If you want to have a quick look at the data based on place of birth, why not head on to our online tool, latlon2map
, that makes it easy to explore quickly all tabular data that have a longitude and latitude column. Upload the csv file there, set the right latitude and longitude columns, and you’re good to go.
As for me, tired with all the data processing, I took a lazy if controversial approach. I decided that I will count each medal and each medalist the same. Bronze and gold look just as shiny to me.

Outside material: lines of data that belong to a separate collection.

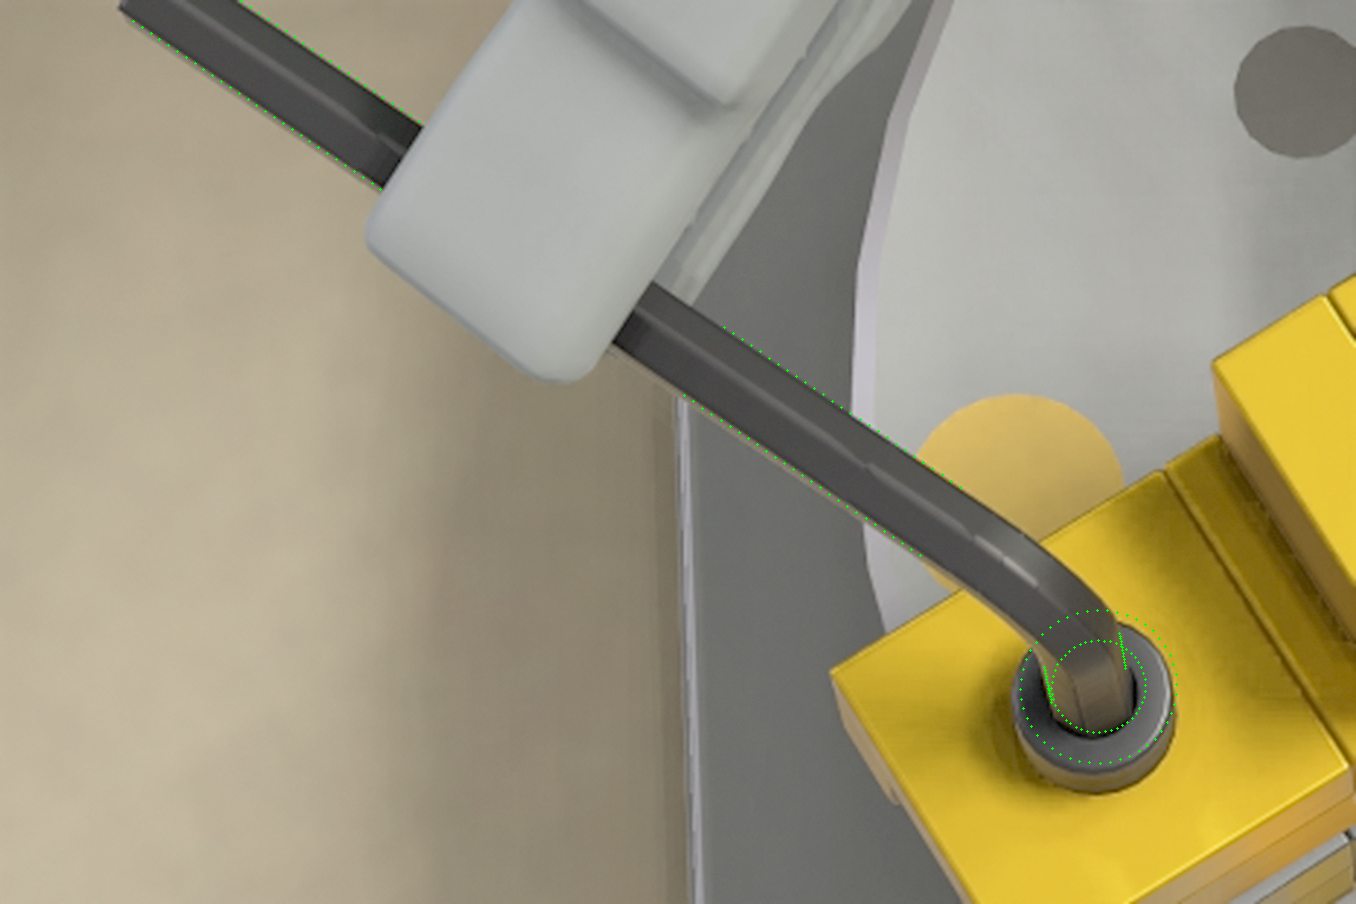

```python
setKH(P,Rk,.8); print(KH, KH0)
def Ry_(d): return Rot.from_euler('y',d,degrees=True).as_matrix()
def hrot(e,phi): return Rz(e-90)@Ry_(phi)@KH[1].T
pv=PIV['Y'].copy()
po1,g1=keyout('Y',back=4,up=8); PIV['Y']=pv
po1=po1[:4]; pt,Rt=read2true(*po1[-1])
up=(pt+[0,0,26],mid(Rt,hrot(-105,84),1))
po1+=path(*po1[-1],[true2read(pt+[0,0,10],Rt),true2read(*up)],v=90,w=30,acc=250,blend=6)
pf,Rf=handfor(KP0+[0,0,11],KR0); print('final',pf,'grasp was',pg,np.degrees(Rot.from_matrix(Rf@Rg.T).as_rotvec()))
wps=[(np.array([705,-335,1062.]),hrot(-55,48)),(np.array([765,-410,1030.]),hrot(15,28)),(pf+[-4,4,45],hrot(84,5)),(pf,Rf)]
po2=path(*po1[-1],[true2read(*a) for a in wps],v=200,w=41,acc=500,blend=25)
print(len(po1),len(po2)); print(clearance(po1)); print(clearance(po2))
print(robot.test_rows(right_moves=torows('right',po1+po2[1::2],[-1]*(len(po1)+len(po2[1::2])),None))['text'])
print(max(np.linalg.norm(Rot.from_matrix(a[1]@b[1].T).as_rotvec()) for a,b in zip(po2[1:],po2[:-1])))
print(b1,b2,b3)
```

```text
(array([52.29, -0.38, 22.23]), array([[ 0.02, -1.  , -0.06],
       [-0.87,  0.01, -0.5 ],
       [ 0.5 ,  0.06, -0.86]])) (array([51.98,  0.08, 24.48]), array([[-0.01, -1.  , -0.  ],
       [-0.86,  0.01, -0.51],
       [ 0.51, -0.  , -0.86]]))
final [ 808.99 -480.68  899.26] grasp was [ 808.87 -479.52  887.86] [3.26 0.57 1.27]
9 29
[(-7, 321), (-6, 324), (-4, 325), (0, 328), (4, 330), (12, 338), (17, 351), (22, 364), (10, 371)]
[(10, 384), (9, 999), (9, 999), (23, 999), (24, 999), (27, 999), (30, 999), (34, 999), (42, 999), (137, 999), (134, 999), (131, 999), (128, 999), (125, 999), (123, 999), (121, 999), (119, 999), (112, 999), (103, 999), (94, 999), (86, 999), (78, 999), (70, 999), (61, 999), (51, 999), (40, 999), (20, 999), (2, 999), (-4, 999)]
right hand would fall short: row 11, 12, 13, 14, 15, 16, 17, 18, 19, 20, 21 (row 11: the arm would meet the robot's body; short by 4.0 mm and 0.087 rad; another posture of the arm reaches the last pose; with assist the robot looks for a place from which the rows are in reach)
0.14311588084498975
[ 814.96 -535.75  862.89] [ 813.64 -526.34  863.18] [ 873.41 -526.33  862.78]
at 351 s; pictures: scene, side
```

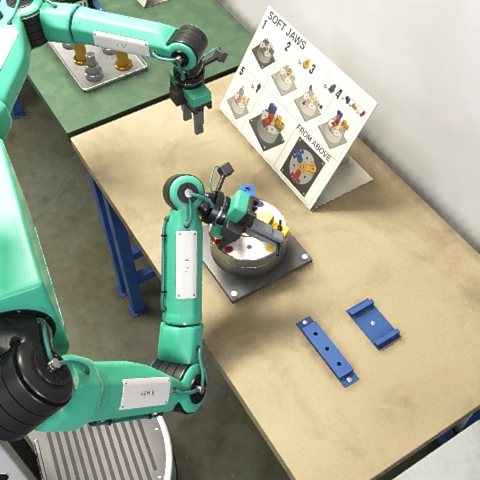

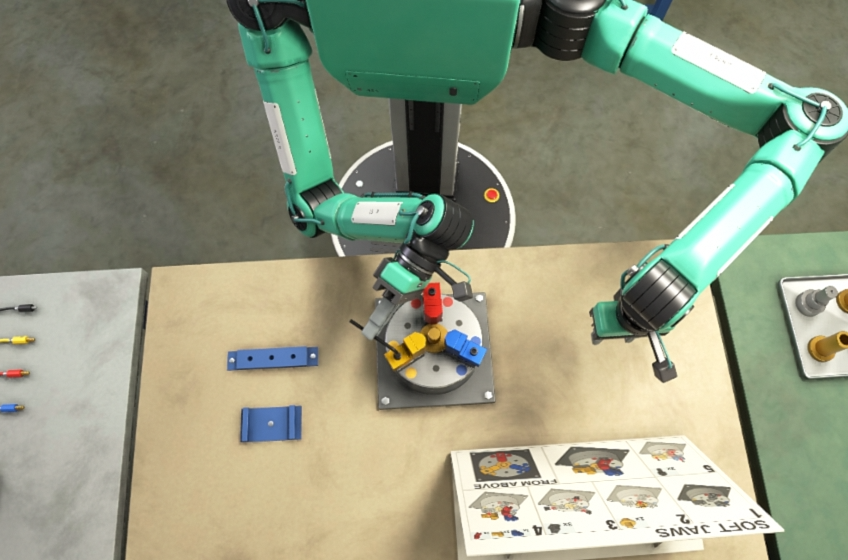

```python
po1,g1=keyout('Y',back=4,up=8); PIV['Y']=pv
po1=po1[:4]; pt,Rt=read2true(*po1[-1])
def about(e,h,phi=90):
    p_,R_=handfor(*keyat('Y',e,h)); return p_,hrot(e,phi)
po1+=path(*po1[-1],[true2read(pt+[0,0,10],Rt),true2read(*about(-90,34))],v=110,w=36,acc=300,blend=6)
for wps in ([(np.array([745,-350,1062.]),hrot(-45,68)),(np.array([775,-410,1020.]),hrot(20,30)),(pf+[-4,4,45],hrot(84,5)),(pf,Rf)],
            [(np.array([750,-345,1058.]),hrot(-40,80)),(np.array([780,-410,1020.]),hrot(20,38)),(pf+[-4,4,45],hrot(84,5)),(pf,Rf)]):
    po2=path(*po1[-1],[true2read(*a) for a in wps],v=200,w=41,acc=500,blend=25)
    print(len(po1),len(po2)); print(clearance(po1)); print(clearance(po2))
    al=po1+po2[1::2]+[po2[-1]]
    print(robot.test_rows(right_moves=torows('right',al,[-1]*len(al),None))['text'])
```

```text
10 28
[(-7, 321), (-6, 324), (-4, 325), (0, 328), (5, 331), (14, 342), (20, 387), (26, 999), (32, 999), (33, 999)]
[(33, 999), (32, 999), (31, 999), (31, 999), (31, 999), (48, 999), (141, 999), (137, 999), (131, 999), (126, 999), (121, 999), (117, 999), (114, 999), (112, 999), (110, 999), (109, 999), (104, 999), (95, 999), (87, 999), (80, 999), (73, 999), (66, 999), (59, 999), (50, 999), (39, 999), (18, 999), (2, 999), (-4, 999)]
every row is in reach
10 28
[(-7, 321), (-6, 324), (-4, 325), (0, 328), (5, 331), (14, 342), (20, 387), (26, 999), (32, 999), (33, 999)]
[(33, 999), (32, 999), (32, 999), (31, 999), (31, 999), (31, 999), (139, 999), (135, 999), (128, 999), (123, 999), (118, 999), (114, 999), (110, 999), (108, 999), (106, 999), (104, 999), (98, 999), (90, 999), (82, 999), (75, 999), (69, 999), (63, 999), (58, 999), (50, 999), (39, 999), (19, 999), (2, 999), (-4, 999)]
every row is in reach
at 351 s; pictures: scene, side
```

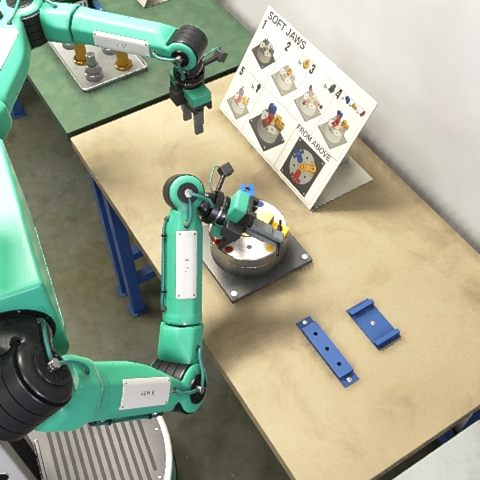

The official table counts just one medal for a team win, but I think that each piece of metal is a piece of joy for the person who brings it home: if eight people row together to get a medal and each can place a medal around their neck, then that’s eight medals for me. And then… let’s see how things go by focusing only on NUTS regions in Europe.
So… here’s my medal table for NUTS2:
NUTS 2 | Country | Total medals |
---|---|---|
Ile-de-France | France | 23 |
Lombardia | Italy | 13 |
Rhône-Alpes | France | 10 |
Greater Manchester | United Kingdom | 9 |
Nord-Est | Romania | 8 |
Budapest | Hungary | 7 |
West Central Scotland | United Kingdom | 7 |
Düsseldorf | Germany | 6 |
Zuid-Holland | Netherlands | 6 |
Campania | Italy | 5 |
Jadranska Hrvatska | Croatia | 5 |
Jihovýchod | Czechia | 5 |
Provence-Alpes-Côte d’Azur | France | 5 |
West Yorkshire | United Kingdom | 5 |
Beogradski region | Serbia | 4 |
Berlin | Germany | 4 |
Bretagne | France | 4 |
Eesti | Estonia | 4 |
Guadeloupe | France | 4 |
Kontinentalna Hrvatska | Croatia | 4 |
So what sport is it that folks in Ile-de-France are so good at? Mostly judo and fencing, it appears.
Sport | Total medals |
---|---|
judo | 10 |
fencing | 5 |
rugby | 2 |
triathlon | 2 |
equestrian sport | 1 |
rowing | 1 |
shooting sport | 1 |
track cycling | 1 |
And what if we adjust by population… would the ranking change significantly?
NUTS 2 | Total medals | Country | Population | Medals per million residents |
---|---|---|---|---|
Guadeloupe | 4 | France | 412 682 | 9.69 |
West Central Scotland | 7 | United Kingdom | 1 541 998 | 4.54 |
Budapest | 7 | Hungary | 1 750 216 | 4.00 |
Dytiki Makedonia | 1 | Greece | 264 670 | 3.78 |
Zentralschweiz | 3 | Switzerland | 818 962 | 3.66 |
Jadranska Hrvatska | 5 | Croatia | 1 373 802 | 3.64 |
Guyane | 1 | France | 288 086 | 3.47 |
Overijssel | 4 | Netherlands | 1 162 406 | 3.44 |
Molise | 1 | Italy | 300 516 | 3.33 |
Cheshire | 3 | United Kingdom | 931 347 | 3.22 |
Greater Manchester | 9 | United Kingdom | 2 822 003 | 3.19 |
Friesland (NL) | 2 | Netherlands | 649 957 | 3.08 |
Eesti | 4 | Estonia | 1 328 976 | 3.01 |
Ipeiros | 1 | Greece | 333 265 | 3.00 |
Jihovýchod | 5 | Czechia | 1 701 802 | 2.94 |
Ticino | 1 | Switzerland | 351 491 | 2.85 |
Martinique | 1 | France | 359 821 | 2.78 |
Ostschweiz | 3 | Switzerland | 1 183 813 | 2.53 |
Nord-Est | 8 | Romania | 3 184 215 | 2.51 |
Sjælland | 2 | Denmark | 837 359 | 2.39 |
I like this one. I like lazy summer afternoons.
If you want to play around with this dataset or expand on it, you can download it as a .csv file from this repository, where you find also a detailed description of the procedure used to generate it.
P.S. The data in this post have been last updated on: 2021-08-03 15:14:28.